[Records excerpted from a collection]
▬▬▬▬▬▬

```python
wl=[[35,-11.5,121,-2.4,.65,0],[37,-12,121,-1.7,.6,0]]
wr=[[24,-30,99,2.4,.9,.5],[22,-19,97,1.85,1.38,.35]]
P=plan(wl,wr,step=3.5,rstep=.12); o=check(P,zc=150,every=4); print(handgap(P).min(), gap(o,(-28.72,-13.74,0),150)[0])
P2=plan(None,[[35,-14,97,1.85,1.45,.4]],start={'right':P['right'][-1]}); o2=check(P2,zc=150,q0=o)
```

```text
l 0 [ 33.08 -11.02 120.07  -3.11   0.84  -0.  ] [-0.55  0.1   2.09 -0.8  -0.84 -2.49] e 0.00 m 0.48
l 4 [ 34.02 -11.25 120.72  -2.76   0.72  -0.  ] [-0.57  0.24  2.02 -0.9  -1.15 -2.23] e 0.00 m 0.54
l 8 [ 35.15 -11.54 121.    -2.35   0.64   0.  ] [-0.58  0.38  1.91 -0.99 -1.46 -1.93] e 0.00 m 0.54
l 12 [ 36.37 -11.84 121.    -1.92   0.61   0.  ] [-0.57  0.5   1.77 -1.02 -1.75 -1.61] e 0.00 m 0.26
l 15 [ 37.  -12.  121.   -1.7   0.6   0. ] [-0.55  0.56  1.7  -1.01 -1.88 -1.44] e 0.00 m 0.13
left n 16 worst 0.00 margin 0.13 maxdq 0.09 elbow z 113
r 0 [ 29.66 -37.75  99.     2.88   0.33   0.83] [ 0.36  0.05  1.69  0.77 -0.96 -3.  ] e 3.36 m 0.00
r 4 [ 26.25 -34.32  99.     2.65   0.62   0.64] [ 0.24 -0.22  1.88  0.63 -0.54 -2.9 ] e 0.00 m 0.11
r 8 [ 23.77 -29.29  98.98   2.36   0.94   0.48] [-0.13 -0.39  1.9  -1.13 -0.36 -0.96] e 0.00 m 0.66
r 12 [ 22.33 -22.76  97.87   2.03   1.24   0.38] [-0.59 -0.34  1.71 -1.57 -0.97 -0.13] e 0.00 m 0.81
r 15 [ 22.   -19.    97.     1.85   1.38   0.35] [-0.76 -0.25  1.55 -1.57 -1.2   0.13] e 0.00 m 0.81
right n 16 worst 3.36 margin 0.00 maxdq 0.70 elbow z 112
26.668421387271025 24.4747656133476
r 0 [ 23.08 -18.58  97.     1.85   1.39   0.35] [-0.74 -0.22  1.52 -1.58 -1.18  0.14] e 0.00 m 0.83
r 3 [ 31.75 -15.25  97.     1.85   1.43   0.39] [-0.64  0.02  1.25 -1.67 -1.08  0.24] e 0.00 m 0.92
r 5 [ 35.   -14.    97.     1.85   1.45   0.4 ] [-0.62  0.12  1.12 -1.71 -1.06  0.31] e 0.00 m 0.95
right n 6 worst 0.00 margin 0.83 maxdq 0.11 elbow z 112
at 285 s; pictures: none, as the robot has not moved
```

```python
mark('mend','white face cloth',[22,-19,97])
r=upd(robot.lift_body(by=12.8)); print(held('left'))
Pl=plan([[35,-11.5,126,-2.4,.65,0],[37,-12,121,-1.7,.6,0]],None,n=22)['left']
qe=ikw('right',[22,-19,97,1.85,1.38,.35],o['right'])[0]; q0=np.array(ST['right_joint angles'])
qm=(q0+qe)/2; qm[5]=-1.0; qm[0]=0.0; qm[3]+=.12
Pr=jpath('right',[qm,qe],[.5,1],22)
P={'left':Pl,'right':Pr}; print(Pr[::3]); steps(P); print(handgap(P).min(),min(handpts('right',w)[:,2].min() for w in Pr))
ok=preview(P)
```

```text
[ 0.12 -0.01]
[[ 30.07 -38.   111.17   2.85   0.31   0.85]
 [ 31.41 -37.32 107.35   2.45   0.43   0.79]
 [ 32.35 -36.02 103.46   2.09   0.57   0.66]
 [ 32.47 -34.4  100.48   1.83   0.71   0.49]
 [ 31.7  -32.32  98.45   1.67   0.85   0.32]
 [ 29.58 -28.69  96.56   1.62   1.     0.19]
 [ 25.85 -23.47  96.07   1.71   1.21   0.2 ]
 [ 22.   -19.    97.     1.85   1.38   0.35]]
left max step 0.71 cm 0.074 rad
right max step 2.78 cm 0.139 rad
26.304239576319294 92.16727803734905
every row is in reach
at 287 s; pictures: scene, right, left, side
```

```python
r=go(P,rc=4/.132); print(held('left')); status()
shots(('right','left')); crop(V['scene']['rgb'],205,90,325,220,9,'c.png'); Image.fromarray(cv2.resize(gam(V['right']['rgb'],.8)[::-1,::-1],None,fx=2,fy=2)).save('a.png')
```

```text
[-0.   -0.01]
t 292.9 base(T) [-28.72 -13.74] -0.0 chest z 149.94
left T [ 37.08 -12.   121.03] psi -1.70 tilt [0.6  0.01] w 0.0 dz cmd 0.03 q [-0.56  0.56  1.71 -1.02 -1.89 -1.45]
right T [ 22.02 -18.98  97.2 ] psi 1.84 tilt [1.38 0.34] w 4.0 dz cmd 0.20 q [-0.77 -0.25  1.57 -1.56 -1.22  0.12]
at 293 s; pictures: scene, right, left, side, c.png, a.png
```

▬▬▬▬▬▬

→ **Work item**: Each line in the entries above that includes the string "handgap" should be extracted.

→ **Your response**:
P=plan(wl,wr,step=3.5,rstep=.12); o=check(P,zc=150,every=4); print(handgap(P).min(), gap(o,(-28.72,-13.74,0),150)[0])
P={'left':Pl,'right':Pr}; print(Pr[::3]); steps(P); print(handgap(P).min(),min(handpts('right',w)[:,2].min() for w in Pr))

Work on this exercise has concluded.